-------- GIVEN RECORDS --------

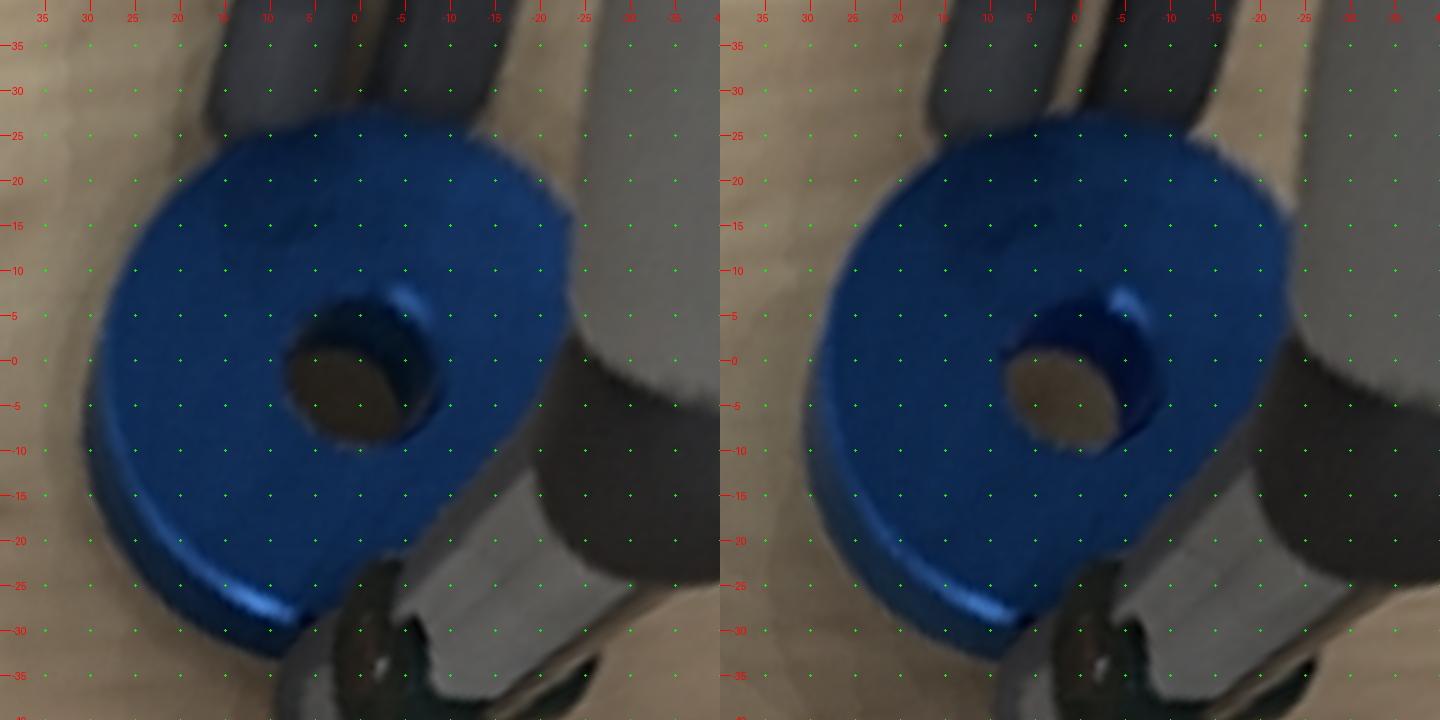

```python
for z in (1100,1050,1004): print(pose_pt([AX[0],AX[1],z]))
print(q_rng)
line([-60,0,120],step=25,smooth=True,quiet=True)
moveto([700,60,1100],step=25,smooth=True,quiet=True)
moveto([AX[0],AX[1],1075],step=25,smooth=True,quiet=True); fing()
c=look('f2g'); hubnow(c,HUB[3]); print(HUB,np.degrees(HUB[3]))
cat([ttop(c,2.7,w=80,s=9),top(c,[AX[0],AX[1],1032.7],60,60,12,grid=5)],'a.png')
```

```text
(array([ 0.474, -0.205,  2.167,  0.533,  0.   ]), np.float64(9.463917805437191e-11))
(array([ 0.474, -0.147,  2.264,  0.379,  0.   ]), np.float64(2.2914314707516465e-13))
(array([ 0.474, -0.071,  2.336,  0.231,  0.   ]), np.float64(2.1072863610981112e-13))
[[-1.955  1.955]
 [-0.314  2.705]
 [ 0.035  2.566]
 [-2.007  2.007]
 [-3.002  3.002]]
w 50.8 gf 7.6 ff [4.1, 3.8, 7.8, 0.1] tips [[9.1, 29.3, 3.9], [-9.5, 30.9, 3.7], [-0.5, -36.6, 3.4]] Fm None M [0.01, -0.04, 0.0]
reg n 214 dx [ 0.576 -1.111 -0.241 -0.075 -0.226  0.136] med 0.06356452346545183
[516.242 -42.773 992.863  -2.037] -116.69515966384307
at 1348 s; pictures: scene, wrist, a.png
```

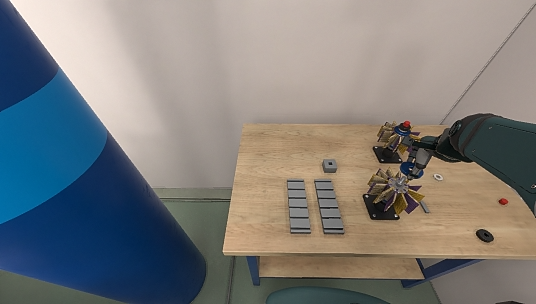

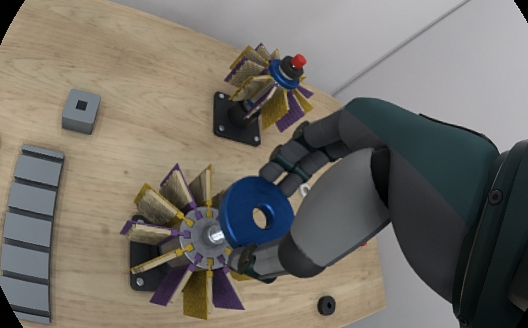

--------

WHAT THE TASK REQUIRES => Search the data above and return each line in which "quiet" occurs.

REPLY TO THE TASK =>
line([-60,0,120],step=25,smooth=True,quiet=True)
moveto([700,60,1100],step=25,smooth=True,quiet=True)
moveto([AX[0],AX[1],1075],step=25,smooth=True,quiet=True); fing()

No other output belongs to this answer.